Prior/Concurrent Therapy:


See Disease Characteristics

No prior captopril or other ACE inhibitors

Patient Characteristics:


Age:
 Not specified

Performance status:
 Not specified

Life expectancy:
 Not specified

Hematopoietic:
 Not specified

Hepatic:
 Not specified

Renal:
 Not specified

Other:
 No other concurrent medical illness that would preclude study

Expected Enrollment

A total of 35 patients will be accrued for this study.

Outline

This is a randomized study. Patients are stratified according to preparative 
regimen (high dose chemotherapy versus cyclophosphamide and total body 
radiotherapy). Patients are randomized into one of two treatment arms.

All patients undergo a conditioning regimen consisting of cyclophosphamide 
daily on days -6 and -5 and total body radiotherapy on day -4 through -1, or 
high dose chemotherapy per transplantation protocol.

Arm I: Patients receive oral captopril 2 to 3 times daily beginning on the 
first day of the conditioning regimen and continuing until day 100 post 
autologous bone marrow or stem cell transplantation.

Arm II: Patients receive no captopril while undergoing conditioning therapy. 

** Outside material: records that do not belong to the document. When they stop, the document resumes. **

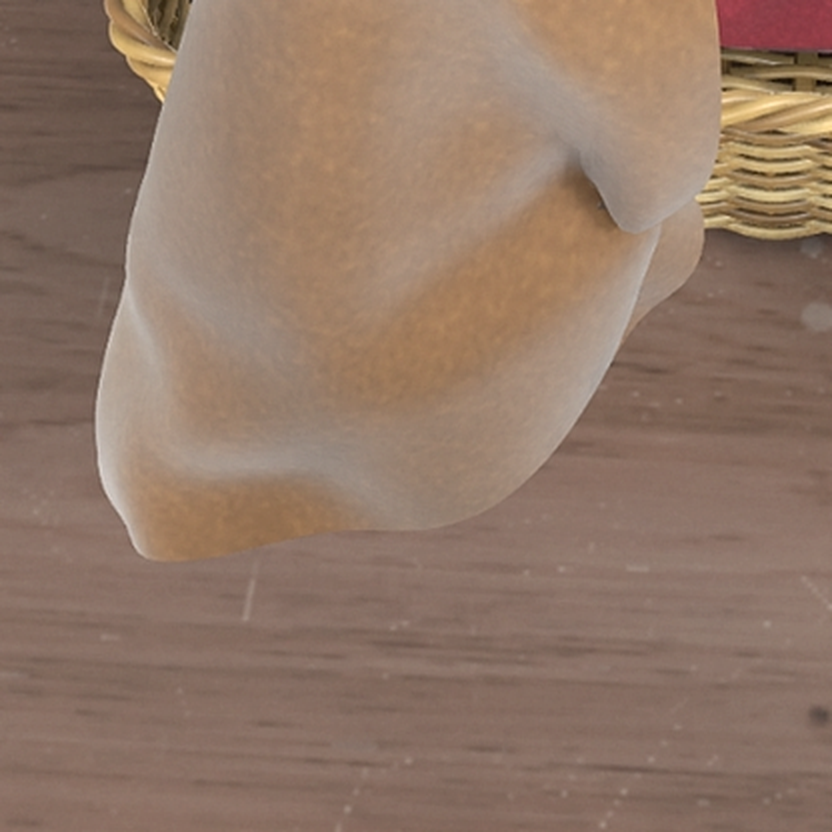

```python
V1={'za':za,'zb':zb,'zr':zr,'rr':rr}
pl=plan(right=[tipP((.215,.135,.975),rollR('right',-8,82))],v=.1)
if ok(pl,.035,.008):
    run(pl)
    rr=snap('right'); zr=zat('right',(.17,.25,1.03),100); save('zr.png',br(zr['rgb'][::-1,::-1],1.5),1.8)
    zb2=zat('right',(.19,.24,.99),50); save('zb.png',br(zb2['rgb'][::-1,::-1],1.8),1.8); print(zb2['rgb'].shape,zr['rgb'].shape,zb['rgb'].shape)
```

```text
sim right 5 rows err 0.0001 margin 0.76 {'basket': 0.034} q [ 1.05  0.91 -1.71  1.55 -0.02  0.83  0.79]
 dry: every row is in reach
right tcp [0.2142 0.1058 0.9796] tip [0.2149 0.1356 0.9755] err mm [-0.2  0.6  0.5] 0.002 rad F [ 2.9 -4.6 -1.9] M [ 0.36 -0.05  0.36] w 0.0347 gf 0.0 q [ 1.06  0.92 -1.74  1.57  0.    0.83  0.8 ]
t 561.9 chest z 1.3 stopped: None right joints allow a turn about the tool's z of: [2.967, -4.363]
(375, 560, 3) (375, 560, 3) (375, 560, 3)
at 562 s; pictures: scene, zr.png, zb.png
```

Patients are followed at 6 months.

Trial Contact Information

Trial Lead Organizations

Robert H. Lurie Comprehensive Cancer Center at Northwestern University

Leo Gordon, MD, Protocol chair
Ph: 312-695-4546
Email: l-gordon@northwestern.edu

Registry Information

Official Title		Phase III Study of Captopril in Patients Undergoing Autologous Bone Marrow/Stem Cell Transplantation

Trial Start Date		1999-10-28

Registered in ClinicalTrials.gov		NCT00004230

Date Submitted to PDQ		1999-12-13

Information Last Verified		2007-07-11

NCI Grant/Contract Number		P30-CA60553

Note: The purpose of most clinical trials listed in this database is to test new cancer treatments, or new methods of diagnosing, screening, or preventing cancer. Because all potentially harmful side effects are not known before a trial is conducted, dose and schedule modifications may be required for participants if they develop side effects from the treatment or test. The therapy or test described in this clinical trial is intended for use by clinical oncologists in carefully structured settings, and may not prove to be more effective than standard treatment. A responsible investigator associated with this clinical trial should be consulted before using this protocol.